In the worse categories of stealing, one might think of the big heists in history, such as the 2020 one in Germany that went on in Dresden at the Green Vault Museum collection, where 100 priceless treasures and jewels worth up to a billion dollars were stolen. Those are the big time stealers of the world, unfortunately to be later glamourized in a hit movie or book. A worse crime though would be one against another human being in stealing their innocence, as in rape, child abuse, incest, and such acts—as, while jewels can be recovered, a person’s innocence stolen away cannot, leaving them hurt for life. That offense cries up to Heaven!
These are heinous thefts and steals to be going on every day, some of which the perpetrators may never be punished on earth. For that, God says that these people will pay before the Almighty. Romans 12:9 has God saying: “Vengeance is mine, I will repay them according to their works.” It’s a foolish thing to dare God His justice.

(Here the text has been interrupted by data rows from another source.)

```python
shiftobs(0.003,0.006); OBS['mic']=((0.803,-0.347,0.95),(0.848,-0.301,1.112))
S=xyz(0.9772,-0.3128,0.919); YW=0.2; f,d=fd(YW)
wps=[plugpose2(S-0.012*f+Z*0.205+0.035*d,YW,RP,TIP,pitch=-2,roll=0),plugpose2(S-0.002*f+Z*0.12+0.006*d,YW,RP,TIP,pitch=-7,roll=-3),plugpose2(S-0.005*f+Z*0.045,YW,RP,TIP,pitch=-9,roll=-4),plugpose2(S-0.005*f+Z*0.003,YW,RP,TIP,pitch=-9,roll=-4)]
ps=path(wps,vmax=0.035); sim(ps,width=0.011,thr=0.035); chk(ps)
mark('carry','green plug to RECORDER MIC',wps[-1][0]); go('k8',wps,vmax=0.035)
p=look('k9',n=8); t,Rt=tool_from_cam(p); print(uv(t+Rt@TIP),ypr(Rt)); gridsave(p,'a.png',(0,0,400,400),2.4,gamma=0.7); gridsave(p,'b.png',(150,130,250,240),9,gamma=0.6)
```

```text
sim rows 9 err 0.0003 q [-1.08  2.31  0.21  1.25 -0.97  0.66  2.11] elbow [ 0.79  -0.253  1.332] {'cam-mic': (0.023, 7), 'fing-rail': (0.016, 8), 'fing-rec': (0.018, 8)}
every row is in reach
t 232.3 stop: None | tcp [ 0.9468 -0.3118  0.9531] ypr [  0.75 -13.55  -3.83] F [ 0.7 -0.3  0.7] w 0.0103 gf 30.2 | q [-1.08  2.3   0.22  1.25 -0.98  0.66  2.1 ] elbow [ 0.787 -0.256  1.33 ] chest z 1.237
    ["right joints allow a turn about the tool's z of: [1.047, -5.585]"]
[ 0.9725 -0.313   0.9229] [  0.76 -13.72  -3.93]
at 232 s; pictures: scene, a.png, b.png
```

In the act of stealing, it is not just people that one can disrespect—one can disrespect God’s creation (and therefore, God). There is the taking away of beauty in creation or the lack of protecting it—that’s a sin. There is wrong done versus the planet, as in exploitive ways or grossly irresponsible acts or utterly selfish, only-for-the-now consumption. When we steal from the created world around us, we sin as not acting as the respectful stewards of God whom we have been called to be, but rather become reckless fools who could care little about it anything. Pope Francis has spent some attention on this matter.
It is a good place to wrap up a teaching on Commandment Seven by praising the practitioner of stewardship. Stewardship is a word for people belonging to God as their purposed living. Their witness is quite the opposite of those who would steal. Instead, these just persons are tithers or givers, like to the Church’s need or to where God directs them. As through this virus scare time, the parish will need her honest supporters to our needs. Someone asked me for a Bible verse to defend this “temple support.” I said: Malachi the prophet focused much of his writings on it, calling under-givers to the cause of Faith as “robbers.” (Mal.3:8,9.) Woah! The bible book is addressed not to outside pagans but to the house of believers who have members living ungenerously to God and to God’s obvious causes. Rooted in it is a lack of identity to God or just of a lack of gratitude, both of which can be conformed to God when admitted as an 7th Commandment offense (or combo of other Commandments’ offenses). The spiritual change of a person to stewardship or tithing can bring about the most contentment and depth to a person in their growth, affording them a freedom in The Lord. I have known many such free, contented persons in all my parishes. The Holy Orders’ calling to surrender into a stewardship of self (as the gift or tithe or total offer) makes for happy clergy, too. It’s meant to be of the same spirit. The religious orders of the Church even take a vow of poverty to this end for sharing everything, and owning nothing—all in the spirit of the early Church who began the practice (see Acts 2). It’s truly something to see the happiness of those people in such vows. They make good saints, too.
We can be glad we serve a God Who is good and generous to us. As today’s Psalm 130 says: “With the Lord is kindness and plenteous redemption. H will redeem Israel, looking to free her from all her iniquities.
Thus, I trust in the Lord, my soul trusts in His word. I wait upon Him like sentinels for the dawn. Lord, be attentive to my prayer.